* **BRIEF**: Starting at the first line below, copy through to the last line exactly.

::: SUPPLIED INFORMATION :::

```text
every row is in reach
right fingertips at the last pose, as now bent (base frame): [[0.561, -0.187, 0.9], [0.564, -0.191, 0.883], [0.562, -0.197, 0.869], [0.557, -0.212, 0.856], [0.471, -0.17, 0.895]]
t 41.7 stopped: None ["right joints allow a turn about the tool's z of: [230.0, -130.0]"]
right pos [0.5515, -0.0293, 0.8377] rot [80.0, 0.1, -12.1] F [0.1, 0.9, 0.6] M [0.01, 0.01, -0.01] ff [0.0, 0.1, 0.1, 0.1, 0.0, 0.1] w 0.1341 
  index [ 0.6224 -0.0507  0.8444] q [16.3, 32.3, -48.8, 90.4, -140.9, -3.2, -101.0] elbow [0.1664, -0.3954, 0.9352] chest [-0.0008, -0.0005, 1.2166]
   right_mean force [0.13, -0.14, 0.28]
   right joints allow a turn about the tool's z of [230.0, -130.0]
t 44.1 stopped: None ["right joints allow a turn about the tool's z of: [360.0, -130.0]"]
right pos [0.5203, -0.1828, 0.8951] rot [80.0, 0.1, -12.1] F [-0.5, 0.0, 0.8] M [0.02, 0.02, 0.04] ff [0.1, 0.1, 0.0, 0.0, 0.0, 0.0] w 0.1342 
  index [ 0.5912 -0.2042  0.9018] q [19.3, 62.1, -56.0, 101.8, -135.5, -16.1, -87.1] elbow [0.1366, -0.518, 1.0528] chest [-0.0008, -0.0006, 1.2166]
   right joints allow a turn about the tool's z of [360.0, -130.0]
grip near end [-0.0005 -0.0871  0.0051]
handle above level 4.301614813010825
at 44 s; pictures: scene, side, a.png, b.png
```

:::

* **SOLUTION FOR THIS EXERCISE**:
```text
every row is in reach
right fingertips at the last pose, as now bent (base frame): [[0.561, -0.187, 0.9], [0.564, -0.191, 0.883], [0.562, -0.197, 0.869], [0.557, -0.212, 0.856], [0.471, -0.17, 0.895]]
t 41.7 stopped: None ["right joints allow a turn about the tool's z of: [230.0, -130.0]"]
right pos [0.5515, -0.0293, 0.8377] rot [80.0, 0.1, -12.1] F [0.1, 0.9, 0.6] M [0.01, 0.01, -0.01] ff [0.0, 0.1, 0.1, 0.1, 0.0, 0.1] w 0.1341 
  index [ 0.6224 -0.0507  0.8444] q [16.3, 32.3, -48.8, 90.4, -140.9, -3.2, -101.0] elbow [0.1664, -0.3954, 0.9352] chest [-0.0008, -0.0005, 1.2166]
   right_mean force [0.13, -0.14, 0.28]
   right joints allow a turn about the tool's z of [230.0, -130.0]
t 44.1 stopped: None ["right joints allow a turn about the tool's z of: [360.0, -130.0]"]
right pos [0.5203, -0.1828, 0.8951] rot [80.0, 0.1, -12.1] F [-0.5, 0.0, 0.8] M [0.02, 0.02, 0.04] ff [0.1, 0.1, 0.0, 0.0, 0.0, 0.0] w 0.1342 
  index [ 0.5912 -0.2042  0.9018] q [19.3, 62.1, -56.0, 101.8, -135.5, -16.1, -87.1] elbow [0.1366, -0.518, 1.0528] chest [-0.0008, -0.0006, 1.2166]
   right joints allow a turn about the tool's z of [360.0, -130.0]
grip near end [-0.0005 -0.0871  0.0051]
handle above level 4.301614813010825
at 44 s; pictures: scene, side, a.png, b.png
```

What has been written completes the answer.